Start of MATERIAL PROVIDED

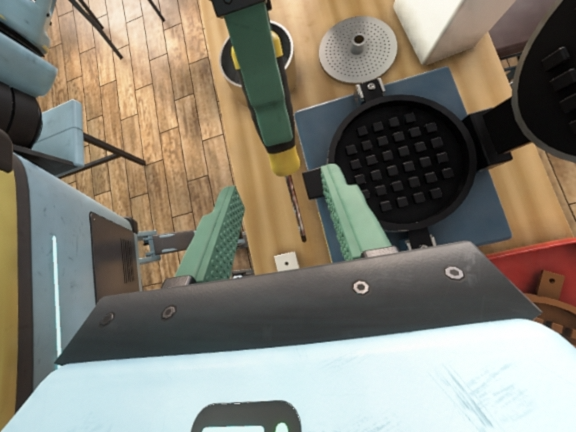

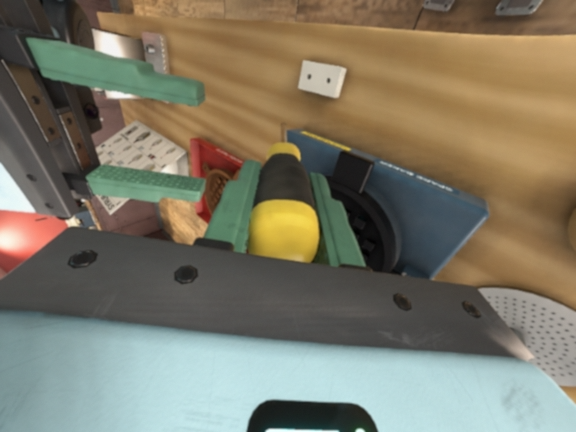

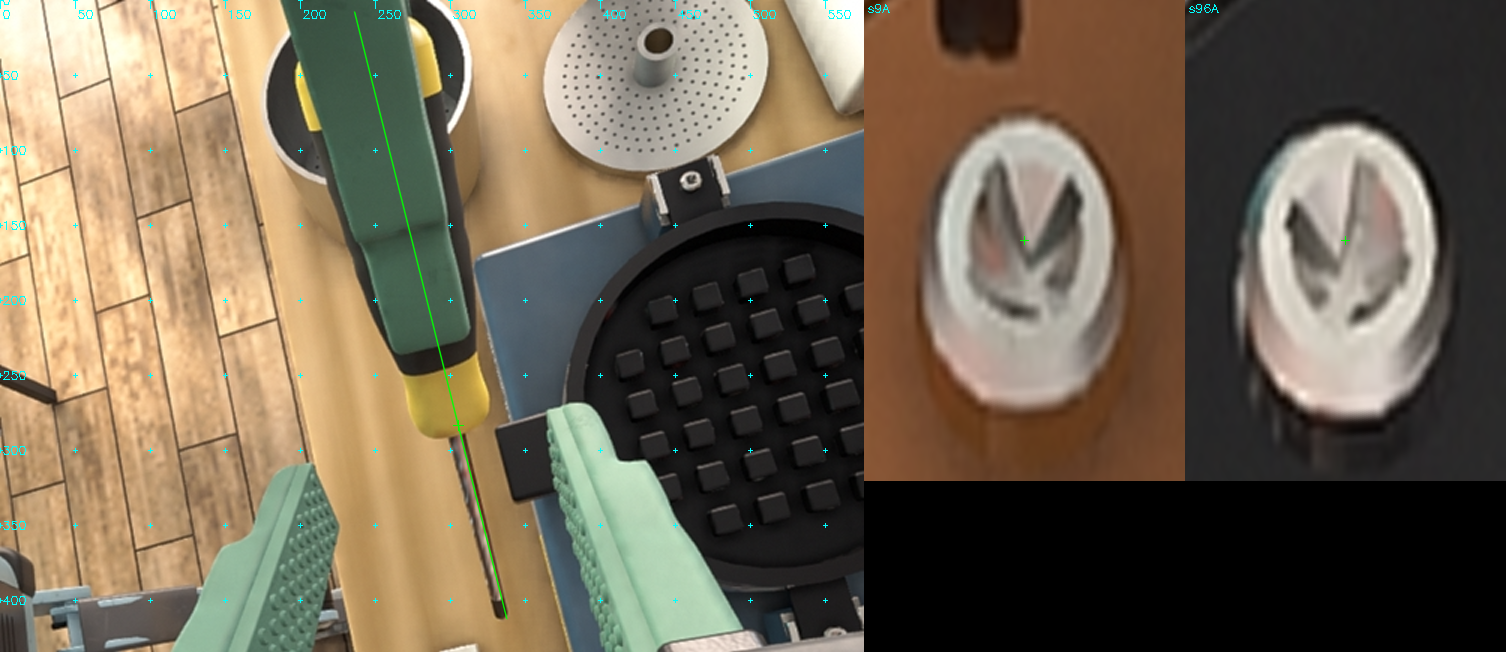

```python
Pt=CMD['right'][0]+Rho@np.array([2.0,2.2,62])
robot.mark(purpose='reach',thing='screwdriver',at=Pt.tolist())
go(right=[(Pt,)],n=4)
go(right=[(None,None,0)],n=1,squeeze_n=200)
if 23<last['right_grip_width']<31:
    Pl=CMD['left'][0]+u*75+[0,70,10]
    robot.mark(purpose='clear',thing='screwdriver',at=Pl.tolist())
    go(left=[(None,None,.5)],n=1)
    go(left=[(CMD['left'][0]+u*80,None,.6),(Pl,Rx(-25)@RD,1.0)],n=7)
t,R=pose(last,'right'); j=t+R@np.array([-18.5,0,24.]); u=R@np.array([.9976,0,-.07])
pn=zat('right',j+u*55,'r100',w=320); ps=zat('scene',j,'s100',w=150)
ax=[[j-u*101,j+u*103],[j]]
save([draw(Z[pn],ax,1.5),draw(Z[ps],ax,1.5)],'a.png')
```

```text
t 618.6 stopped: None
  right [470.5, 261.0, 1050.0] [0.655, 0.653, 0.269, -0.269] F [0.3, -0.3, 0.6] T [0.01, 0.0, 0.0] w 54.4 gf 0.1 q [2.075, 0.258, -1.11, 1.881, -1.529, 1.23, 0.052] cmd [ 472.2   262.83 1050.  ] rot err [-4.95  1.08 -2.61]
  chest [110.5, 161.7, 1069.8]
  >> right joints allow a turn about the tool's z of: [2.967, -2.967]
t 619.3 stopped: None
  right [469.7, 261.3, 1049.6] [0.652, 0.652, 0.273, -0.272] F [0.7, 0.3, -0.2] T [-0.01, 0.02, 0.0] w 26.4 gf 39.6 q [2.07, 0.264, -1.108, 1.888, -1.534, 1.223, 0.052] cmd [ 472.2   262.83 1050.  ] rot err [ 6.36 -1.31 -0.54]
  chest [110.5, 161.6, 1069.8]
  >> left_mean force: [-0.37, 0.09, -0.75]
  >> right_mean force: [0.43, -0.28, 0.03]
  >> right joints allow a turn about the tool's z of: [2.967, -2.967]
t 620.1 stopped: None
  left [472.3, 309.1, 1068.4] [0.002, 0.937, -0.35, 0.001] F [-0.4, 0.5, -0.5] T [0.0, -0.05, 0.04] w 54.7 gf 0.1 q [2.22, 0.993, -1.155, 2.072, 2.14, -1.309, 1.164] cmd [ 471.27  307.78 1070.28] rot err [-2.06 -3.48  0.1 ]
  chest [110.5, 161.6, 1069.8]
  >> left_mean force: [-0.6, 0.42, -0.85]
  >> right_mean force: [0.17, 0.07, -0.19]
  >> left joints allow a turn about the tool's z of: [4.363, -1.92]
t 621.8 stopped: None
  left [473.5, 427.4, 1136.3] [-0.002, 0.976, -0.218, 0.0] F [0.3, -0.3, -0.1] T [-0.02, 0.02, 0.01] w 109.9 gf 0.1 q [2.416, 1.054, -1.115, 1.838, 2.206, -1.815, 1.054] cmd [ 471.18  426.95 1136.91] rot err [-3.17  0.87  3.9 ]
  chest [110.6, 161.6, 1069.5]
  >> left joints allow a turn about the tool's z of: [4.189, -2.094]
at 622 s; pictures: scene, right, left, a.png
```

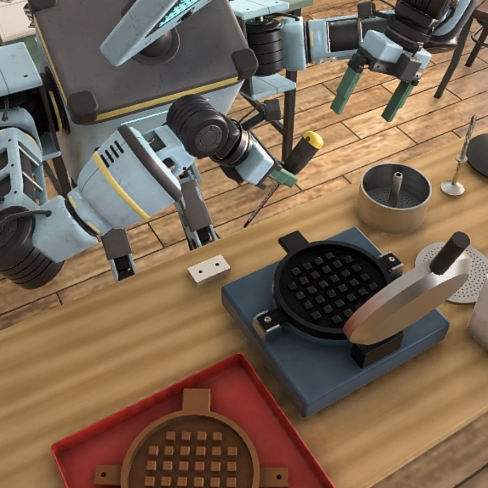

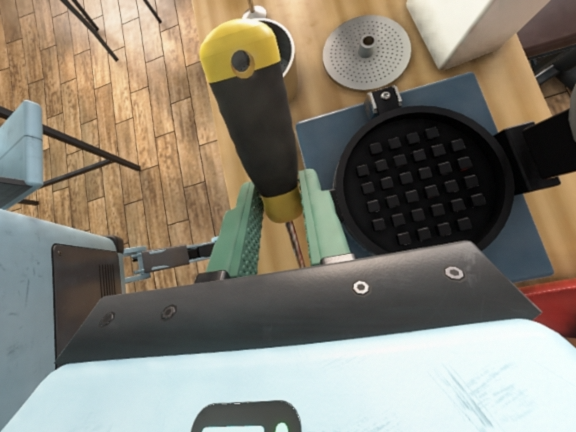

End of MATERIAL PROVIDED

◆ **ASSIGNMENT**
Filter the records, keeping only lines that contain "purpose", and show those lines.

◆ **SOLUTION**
robot.mark(purpose='reach',thing='screwdriver',at=Pt.tolist())
    robot.mark(purpose='clear',thing='screwdriver',at=Pl.tolist())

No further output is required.